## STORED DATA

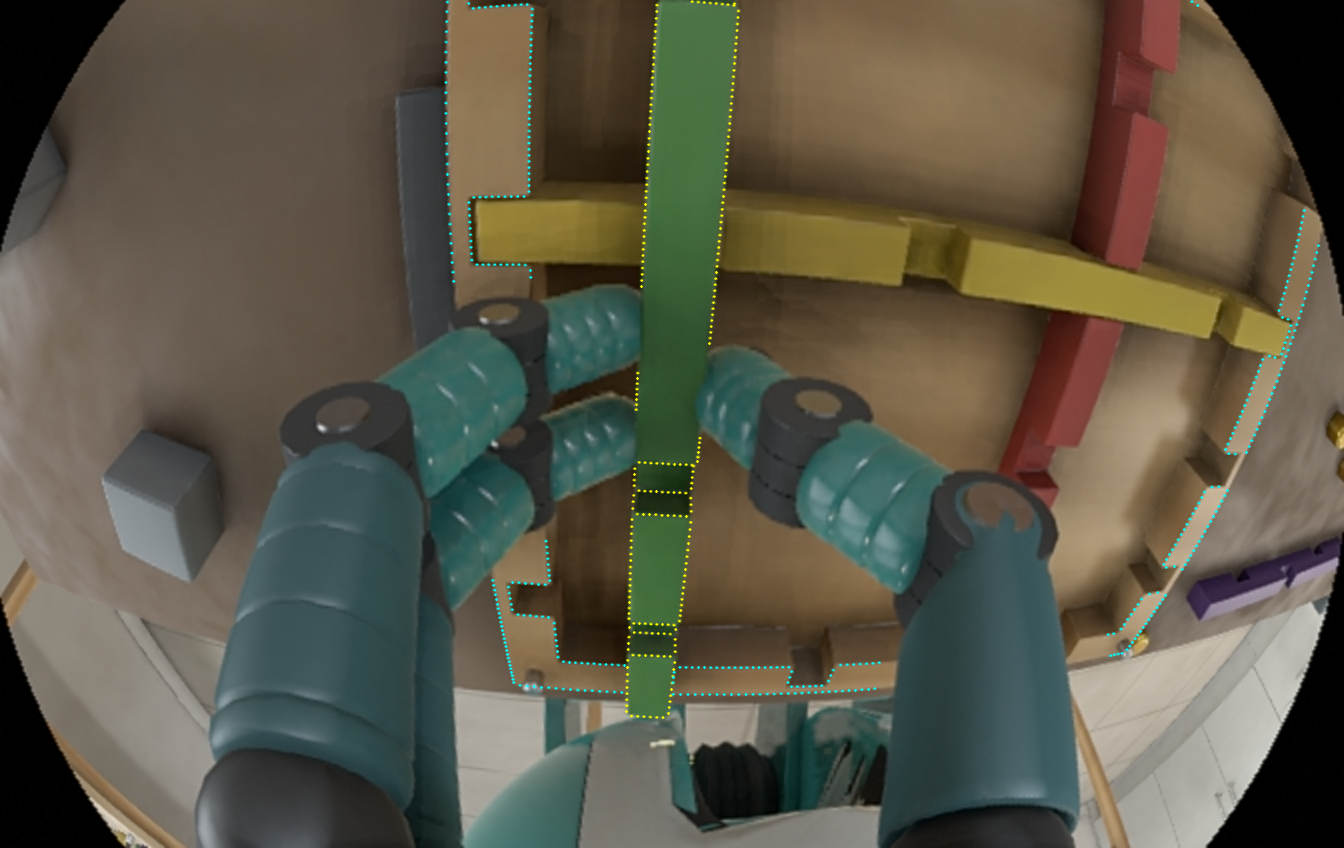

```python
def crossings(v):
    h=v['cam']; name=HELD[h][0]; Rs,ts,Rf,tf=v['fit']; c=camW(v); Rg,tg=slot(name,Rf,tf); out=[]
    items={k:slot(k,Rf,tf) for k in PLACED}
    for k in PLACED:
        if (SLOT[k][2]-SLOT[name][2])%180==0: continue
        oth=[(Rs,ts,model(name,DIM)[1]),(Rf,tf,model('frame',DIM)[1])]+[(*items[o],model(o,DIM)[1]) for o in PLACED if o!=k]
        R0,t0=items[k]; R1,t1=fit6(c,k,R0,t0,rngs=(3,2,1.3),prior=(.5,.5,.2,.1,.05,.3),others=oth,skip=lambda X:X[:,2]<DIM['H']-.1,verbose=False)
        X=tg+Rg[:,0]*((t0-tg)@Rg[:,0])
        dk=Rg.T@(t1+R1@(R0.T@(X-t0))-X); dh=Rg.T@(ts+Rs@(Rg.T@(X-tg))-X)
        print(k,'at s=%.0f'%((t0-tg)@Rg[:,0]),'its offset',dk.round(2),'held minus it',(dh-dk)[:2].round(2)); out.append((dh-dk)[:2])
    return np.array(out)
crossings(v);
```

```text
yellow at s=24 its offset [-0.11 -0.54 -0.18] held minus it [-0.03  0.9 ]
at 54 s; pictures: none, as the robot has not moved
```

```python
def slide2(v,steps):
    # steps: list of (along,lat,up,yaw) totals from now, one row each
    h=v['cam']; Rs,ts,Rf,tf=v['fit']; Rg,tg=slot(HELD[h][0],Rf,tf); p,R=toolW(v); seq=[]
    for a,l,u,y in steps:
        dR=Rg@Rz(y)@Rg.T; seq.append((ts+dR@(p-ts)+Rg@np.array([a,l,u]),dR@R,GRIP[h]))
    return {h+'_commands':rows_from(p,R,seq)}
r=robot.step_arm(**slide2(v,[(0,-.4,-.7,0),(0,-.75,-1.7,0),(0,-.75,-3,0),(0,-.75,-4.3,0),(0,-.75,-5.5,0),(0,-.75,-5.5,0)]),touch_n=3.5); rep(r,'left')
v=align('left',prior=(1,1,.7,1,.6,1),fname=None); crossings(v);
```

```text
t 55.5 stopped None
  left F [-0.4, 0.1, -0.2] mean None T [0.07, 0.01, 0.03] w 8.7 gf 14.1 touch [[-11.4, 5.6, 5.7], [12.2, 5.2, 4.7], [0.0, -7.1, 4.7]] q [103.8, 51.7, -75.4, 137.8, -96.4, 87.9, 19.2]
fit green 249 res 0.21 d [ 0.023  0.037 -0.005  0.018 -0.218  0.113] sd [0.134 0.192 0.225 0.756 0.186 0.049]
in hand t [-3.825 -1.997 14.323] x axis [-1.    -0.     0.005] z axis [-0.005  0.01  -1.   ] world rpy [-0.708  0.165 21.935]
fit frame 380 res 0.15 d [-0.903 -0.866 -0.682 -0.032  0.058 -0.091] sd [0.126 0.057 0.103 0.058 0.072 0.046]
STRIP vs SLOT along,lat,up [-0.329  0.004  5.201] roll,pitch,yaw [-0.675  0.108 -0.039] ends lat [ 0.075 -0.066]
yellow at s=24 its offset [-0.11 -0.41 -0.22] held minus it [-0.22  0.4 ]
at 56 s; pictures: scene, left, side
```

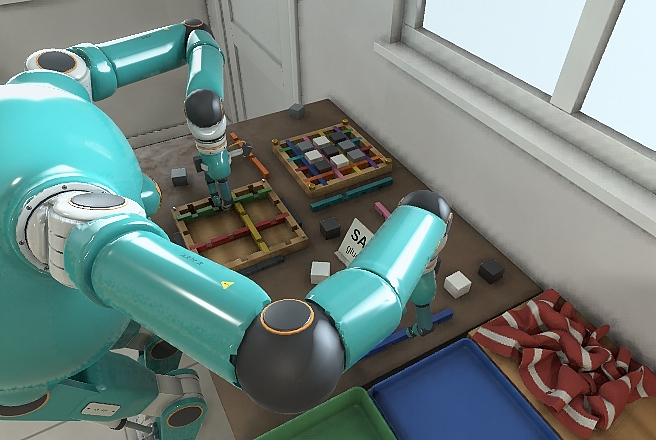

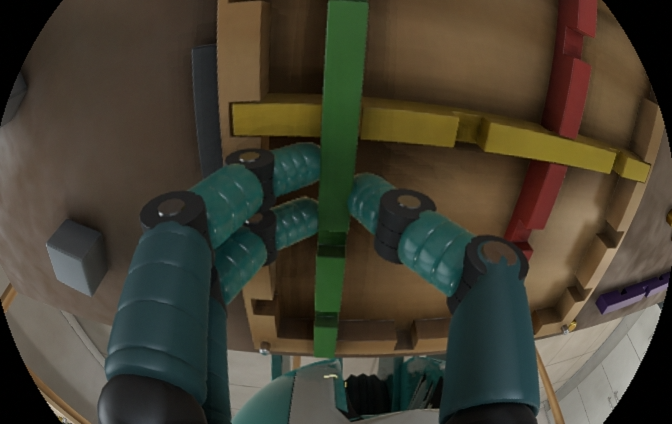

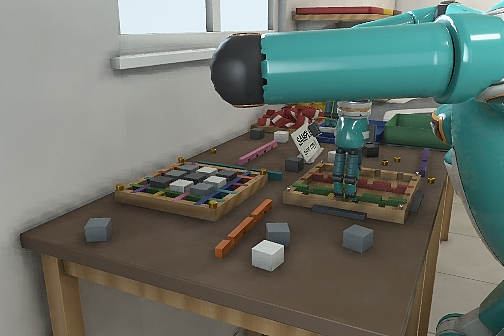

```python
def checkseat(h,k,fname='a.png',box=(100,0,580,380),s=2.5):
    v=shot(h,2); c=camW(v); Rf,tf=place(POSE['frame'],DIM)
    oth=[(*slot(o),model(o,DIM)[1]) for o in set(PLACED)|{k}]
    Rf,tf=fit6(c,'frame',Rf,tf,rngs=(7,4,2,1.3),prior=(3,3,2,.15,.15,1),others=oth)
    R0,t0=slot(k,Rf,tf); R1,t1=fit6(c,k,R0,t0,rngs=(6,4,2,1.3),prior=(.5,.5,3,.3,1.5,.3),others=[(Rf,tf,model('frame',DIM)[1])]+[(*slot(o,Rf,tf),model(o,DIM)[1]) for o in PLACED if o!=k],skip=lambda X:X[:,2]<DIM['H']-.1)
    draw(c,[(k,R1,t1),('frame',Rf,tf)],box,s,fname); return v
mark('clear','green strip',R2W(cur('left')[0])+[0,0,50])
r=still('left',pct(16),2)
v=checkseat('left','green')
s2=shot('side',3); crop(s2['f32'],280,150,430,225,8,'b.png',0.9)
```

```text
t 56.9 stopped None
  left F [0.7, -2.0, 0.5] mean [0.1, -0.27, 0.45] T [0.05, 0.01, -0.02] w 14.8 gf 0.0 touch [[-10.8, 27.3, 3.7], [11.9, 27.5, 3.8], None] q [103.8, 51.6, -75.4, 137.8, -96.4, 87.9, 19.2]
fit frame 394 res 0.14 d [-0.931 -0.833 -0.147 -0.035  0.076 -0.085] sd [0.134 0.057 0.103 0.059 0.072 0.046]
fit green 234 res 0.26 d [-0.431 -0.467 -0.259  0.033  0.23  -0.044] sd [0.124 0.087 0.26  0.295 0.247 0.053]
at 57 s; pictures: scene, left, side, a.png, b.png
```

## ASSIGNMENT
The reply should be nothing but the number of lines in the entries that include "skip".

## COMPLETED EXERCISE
2